Canadian newsprint output dropped year-over-year by 32.5% in July and was off 26.8% through the first seven months, to 2.6 million tonnes.

Canadian shipments of newsprint in July were off by one-quarter (down 25.5%) versus a year ago, and the cumulative 2009 total through July was 2.5 million tonnes, which was down nearly 30% from a year ago, reported PPPC.

Exports of newsprint from Canada fell 36.4% in July, bringing the total through the first seven months to 739,000 tonnes, which was down 31.8% year-over-year.

Price erosion eases
With newsprint markets continuing to decline, though more slowly, prices have remained on a downward trend, but that is also moderating. August newsprint prices were down a relatively moderate US$20/tonne, according to Deutsche Bank's Aug. 24 research note.

In its Aug. 25 report, TD Newcrest stated that current price of $435 per tonne for 30-lb newsprint selling in the U.S. is below cash costs for most producers.

Market analysts have said that more newsprint capacity will have to be closed permanently for the market to firm. It is suspected that producers are waiting for AbitibiBowater Inc.'s reorganization plan, which could include up to 1 million tonnes of newsprint closures in Canada, stated TD Newcrest.

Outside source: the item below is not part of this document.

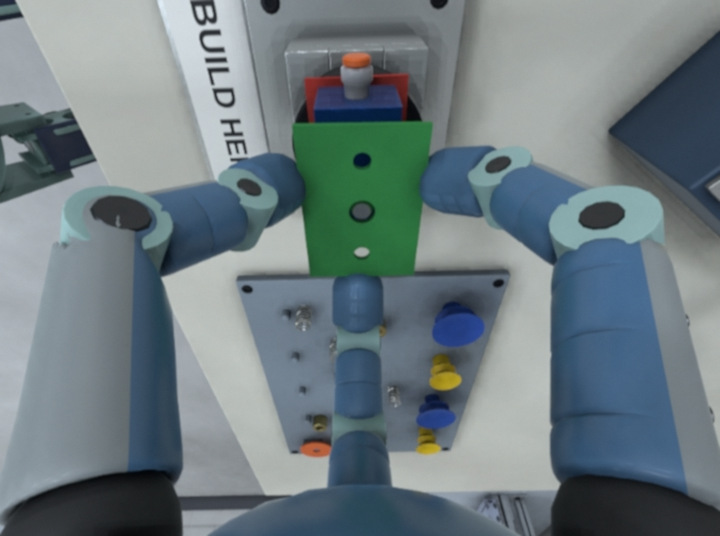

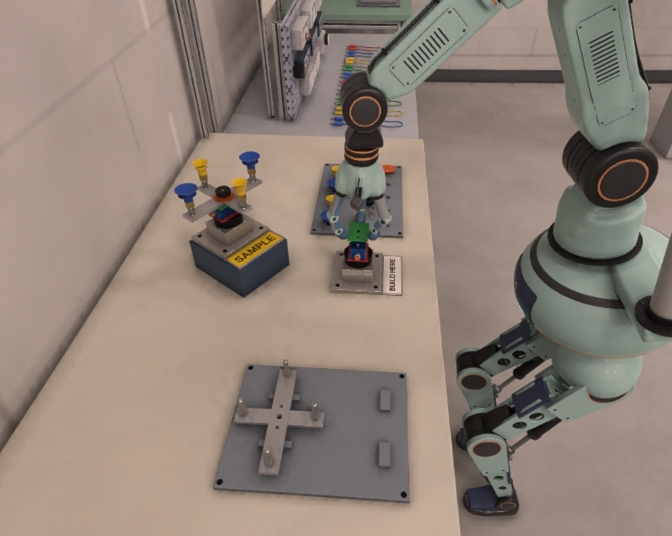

In the meantime, a substantial amount of downtime is being taken. AbitibiBowater plans to take 250,000-300,000 tonnes out of production per quarter in second-half 2009. This includes the indefinite shutdown of two newsprint machines at its Thunder Bay, Ontario, mill.

In the third quarter, an estimated 750,000 tonnes of newsprint downtime is planned by North American producers, including Catalyst Paper Corp., Tembec Inc., Kruger Inc., as well as AbitibiBowater, reported TD Newcrest.